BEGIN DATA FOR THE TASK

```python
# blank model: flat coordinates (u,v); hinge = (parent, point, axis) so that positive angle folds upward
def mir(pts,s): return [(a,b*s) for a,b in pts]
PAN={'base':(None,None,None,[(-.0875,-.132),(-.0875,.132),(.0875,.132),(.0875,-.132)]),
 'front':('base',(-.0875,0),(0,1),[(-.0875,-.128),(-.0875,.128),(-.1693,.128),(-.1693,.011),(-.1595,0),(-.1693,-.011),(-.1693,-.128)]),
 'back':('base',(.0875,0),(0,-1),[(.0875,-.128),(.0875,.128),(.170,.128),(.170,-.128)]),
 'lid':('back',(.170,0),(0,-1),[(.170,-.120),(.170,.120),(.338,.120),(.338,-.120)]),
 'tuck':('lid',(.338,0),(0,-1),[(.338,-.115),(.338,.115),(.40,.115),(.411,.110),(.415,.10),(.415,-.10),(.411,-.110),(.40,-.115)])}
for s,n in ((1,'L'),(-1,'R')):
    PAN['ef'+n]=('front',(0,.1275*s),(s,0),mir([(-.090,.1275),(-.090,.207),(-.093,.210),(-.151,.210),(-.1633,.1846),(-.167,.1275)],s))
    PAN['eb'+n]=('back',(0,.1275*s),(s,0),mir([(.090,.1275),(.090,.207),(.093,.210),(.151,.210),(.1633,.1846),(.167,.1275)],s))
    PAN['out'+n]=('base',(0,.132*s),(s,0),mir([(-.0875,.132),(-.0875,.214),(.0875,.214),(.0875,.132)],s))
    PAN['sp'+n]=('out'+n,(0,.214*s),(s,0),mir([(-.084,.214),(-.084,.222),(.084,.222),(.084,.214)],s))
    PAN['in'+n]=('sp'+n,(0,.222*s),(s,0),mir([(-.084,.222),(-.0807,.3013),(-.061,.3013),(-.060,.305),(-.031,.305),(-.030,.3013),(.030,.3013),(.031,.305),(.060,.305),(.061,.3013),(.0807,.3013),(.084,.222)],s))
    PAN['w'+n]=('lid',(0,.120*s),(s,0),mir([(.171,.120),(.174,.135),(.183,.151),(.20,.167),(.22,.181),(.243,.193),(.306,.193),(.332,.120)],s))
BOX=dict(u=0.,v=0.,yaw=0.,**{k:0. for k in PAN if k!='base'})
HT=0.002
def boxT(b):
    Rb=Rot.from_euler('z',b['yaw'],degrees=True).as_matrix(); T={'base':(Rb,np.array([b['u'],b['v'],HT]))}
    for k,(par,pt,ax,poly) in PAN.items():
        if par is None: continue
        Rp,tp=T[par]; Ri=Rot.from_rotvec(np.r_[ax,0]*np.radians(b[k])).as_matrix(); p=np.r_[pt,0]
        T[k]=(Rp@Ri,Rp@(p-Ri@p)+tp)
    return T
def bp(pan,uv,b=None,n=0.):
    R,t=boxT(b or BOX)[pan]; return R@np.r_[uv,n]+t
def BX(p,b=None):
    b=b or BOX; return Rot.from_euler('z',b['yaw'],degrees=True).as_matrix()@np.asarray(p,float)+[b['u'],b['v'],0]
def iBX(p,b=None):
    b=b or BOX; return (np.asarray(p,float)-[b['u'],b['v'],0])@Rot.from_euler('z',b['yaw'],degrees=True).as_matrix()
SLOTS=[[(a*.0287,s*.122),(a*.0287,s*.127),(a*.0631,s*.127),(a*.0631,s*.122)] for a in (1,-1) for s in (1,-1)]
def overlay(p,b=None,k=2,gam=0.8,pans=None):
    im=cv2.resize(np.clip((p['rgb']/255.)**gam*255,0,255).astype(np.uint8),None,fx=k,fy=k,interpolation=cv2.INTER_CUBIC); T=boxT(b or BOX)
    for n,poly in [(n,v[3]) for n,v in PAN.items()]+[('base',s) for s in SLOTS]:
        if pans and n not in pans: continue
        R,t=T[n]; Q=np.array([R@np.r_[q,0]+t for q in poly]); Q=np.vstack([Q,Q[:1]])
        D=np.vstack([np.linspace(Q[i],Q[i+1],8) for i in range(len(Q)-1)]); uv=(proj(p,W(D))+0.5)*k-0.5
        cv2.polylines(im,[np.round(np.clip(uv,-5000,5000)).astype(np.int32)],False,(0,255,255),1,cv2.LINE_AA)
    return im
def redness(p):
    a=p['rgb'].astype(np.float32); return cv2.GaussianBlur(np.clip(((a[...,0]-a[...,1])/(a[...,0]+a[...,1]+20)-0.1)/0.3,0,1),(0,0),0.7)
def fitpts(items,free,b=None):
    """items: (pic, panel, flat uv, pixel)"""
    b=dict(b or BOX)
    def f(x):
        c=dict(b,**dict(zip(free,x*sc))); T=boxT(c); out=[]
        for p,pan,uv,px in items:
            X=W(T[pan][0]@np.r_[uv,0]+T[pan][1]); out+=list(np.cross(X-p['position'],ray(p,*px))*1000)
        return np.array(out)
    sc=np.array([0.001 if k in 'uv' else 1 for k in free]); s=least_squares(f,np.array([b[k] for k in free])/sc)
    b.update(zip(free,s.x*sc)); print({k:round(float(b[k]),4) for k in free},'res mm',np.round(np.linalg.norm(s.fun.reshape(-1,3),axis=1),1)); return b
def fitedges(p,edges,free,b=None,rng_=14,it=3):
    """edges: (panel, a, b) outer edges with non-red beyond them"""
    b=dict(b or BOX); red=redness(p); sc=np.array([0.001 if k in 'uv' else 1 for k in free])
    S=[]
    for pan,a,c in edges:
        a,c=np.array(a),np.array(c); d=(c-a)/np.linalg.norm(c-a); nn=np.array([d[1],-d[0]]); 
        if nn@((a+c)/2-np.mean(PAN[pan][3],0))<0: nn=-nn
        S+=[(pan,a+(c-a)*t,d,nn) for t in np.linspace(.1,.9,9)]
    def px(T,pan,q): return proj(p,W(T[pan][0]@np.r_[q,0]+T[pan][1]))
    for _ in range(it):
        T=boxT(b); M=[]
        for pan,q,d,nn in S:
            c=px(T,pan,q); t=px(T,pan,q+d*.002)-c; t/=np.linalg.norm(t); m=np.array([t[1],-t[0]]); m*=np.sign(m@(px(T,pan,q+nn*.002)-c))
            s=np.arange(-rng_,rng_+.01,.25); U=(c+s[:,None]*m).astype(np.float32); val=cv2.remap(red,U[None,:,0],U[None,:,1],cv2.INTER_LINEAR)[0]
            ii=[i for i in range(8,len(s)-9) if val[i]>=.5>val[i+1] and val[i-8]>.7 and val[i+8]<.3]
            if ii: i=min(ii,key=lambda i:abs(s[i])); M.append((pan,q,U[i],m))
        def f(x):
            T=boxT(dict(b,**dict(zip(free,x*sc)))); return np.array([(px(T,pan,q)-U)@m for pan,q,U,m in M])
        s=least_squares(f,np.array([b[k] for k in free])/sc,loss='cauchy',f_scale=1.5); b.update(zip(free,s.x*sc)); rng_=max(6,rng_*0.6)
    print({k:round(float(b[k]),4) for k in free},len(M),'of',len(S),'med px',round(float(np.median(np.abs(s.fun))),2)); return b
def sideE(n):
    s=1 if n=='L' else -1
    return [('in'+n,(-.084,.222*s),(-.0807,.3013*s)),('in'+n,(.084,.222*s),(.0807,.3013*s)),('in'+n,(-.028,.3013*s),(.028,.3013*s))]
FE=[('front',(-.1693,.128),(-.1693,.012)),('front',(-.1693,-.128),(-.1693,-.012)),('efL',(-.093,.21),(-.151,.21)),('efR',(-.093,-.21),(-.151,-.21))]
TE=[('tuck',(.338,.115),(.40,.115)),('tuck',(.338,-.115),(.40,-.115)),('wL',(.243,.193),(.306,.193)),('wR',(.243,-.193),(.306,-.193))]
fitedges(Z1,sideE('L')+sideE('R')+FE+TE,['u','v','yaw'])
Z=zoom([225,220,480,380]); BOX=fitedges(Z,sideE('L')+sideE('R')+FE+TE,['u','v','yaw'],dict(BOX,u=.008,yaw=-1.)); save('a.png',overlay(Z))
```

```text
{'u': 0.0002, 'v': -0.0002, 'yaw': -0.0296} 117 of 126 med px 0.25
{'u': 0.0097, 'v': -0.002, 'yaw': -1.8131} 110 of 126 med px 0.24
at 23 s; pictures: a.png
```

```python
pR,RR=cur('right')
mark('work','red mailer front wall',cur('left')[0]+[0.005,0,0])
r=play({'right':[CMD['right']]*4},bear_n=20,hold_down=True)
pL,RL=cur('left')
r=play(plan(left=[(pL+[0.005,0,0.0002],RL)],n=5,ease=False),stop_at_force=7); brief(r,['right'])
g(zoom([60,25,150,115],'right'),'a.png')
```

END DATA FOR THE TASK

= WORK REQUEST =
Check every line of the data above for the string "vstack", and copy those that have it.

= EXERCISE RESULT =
        R,t=T[n]; Q=np.array([R@np.r_[q,0]+t for q in poly]); Q=np.vstack([Q,Q[:1]])
        D=np.vstack([np.linspace(Q[i],Q[i+1],8) for i in range(len(Q)-1)]); uv=(proj(p,W(D))+0.5)*k-0.5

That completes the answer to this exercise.